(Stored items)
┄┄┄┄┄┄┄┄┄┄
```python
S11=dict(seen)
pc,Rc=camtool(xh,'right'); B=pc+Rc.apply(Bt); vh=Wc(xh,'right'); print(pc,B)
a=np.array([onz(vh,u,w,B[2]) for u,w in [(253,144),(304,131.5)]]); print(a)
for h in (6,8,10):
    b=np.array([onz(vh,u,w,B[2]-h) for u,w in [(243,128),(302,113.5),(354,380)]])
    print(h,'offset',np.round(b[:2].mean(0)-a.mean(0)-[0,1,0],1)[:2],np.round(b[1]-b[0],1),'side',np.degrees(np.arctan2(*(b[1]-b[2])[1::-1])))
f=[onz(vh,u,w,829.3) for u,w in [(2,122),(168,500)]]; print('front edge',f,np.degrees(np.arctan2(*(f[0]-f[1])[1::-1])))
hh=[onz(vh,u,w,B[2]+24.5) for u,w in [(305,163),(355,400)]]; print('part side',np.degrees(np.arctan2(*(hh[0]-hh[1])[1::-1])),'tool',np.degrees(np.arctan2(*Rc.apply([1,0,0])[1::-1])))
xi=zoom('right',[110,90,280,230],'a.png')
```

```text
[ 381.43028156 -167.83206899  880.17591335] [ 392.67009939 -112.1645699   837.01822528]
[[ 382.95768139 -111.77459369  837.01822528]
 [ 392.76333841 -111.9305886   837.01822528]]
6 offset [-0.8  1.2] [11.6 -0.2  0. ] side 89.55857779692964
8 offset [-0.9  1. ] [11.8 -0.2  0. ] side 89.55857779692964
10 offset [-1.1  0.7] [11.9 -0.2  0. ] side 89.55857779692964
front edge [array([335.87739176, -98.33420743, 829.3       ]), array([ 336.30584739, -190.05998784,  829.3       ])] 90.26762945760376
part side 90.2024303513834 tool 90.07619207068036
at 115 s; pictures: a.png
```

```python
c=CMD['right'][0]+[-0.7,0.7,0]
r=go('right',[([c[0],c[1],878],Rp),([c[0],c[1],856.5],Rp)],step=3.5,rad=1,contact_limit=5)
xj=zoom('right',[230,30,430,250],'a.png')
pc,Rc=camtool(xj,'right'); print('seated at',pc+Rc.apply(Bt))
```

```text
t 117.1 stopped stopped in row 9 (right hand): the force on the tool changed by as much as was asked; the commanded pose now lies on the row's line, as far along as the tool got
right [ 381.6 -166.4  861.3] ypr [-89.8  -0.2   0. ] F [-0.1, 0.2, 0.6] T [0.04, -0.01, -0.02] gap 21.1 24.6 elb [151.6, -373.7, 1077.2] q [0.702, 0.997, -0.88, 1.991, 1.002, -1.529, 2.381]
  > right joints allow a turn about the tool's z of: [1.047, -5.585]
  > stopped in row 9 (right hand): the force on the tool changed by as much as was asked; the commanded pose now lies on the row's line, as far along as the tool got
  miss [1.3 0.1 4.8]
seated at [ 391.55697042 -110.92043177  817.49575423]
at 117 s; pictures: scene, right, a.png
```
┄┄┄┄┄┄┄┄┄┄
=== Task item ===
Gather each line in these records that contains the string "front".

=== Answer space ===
f=[onz(vh,u,w,829.3) for u,w in [(2,122),(168,500)]]; print('front edge',f,np.degrees(np.arctan2(*(f[0]-f[1])[1::-1])))
front edge [array([335.87739176, -98.33420743, 829.3       ]), array([ 336.30584739, -190.05998784,  829.3       ])] 90.26762945760376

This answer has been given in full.